My great love is photography. I have no problem getting up in the wee hours to drive to a beautiful spot and capture the morning dew on rose blossoms. I have the patience and dedication to wait for those fleeting and humorous moments in the gymnastics of insects or seek out peaking flowers with pollen-coated bees going about their feeding business. When my friends look at my photography, they see it as an act of love. But have I turned that level of care on myself?
Not really. I have been lackadaisical about food. I fall into that category of people who know more about what is good for me than I actually practice. I’ve never thought much about food in terms of how it makes me feel. And I certainly never did experiments to cultivate my “internal observer.”
The biggest benefit of being in The Suppers Programs is the opportunity to gain awareness and make changes at my own speed. After listening to other people’s stories, I decided to try two changes: eating protein for breakfast instead of skipping the meal, and giving up coffee. The first thing I noticed was that the viewfinder wasn’t so shaky anymore. I used to use a higher shutter speed, but that simple change at breakfast time helped with the tremor that, for obvious reasons, can be a problem for a photographer.
In the past cutting back on coffee never lasted long, because an afternoon slump was not an option at work. I hadn’t added a protein-rich breakfast, so I didn’t get the full benefit of restricting caffeine. Some tea seems to be OK; my hand doesn’t tremble after a little tea. One day at work we were out of tea and I had a cup of coffee; what a surprise to find how awful it tasted!
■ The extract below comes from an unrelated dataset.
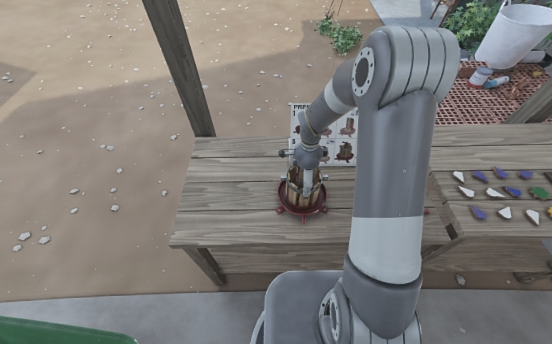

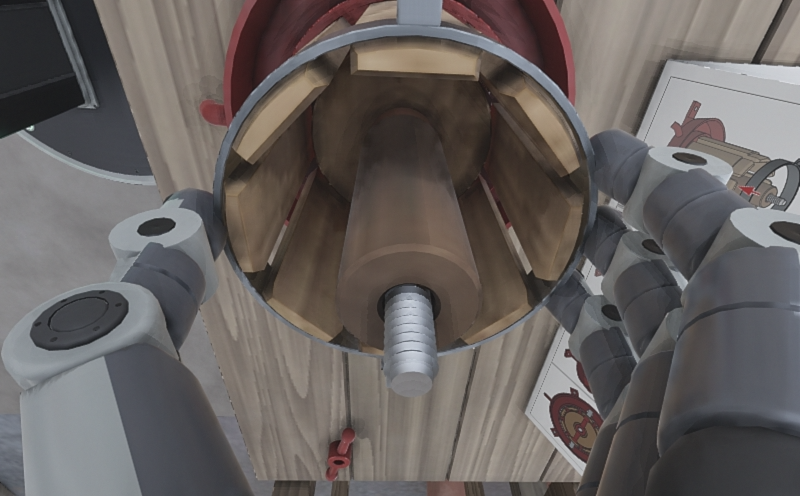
Another benefit from these two simple changes is that I have less interest in snacking. Without any effort to reduce my calorie intake, I find my weight is much more stable between morning and evening, which I understand means I’m not holding onto unwanted water. I’ve also lost seven pounds just by starting my day with a little protein and no coffee.
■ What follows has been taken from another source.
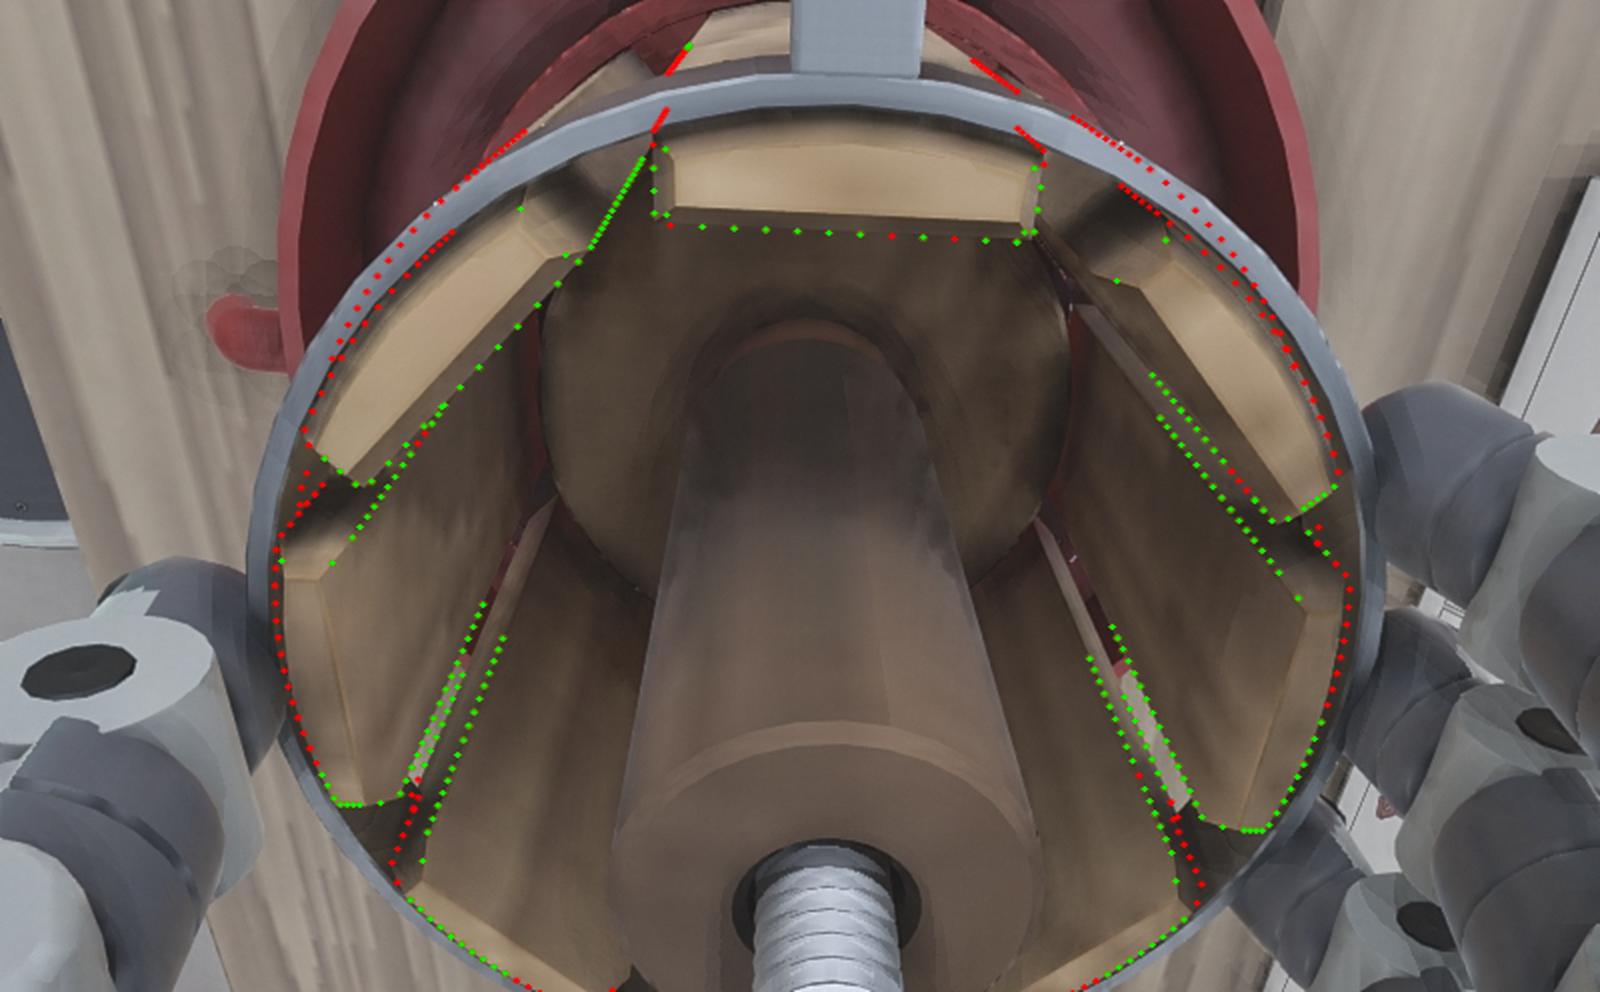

I’m not going to get compulsive about this, but I’m realizing I do better as I move in the direction of recommendations for people with blood type O. Reducing my intake of bread and cheese has, well, let’s just say my bowel function is better. The jury is still out on the mood issue, but my first take on that is that I’m finding it easier to prioritize when things get stressful at work.
Learning to observe how I feel and relate it to food has had many benefits, not the least of which is that I think my camera and I are both working better on a lower shutter speed.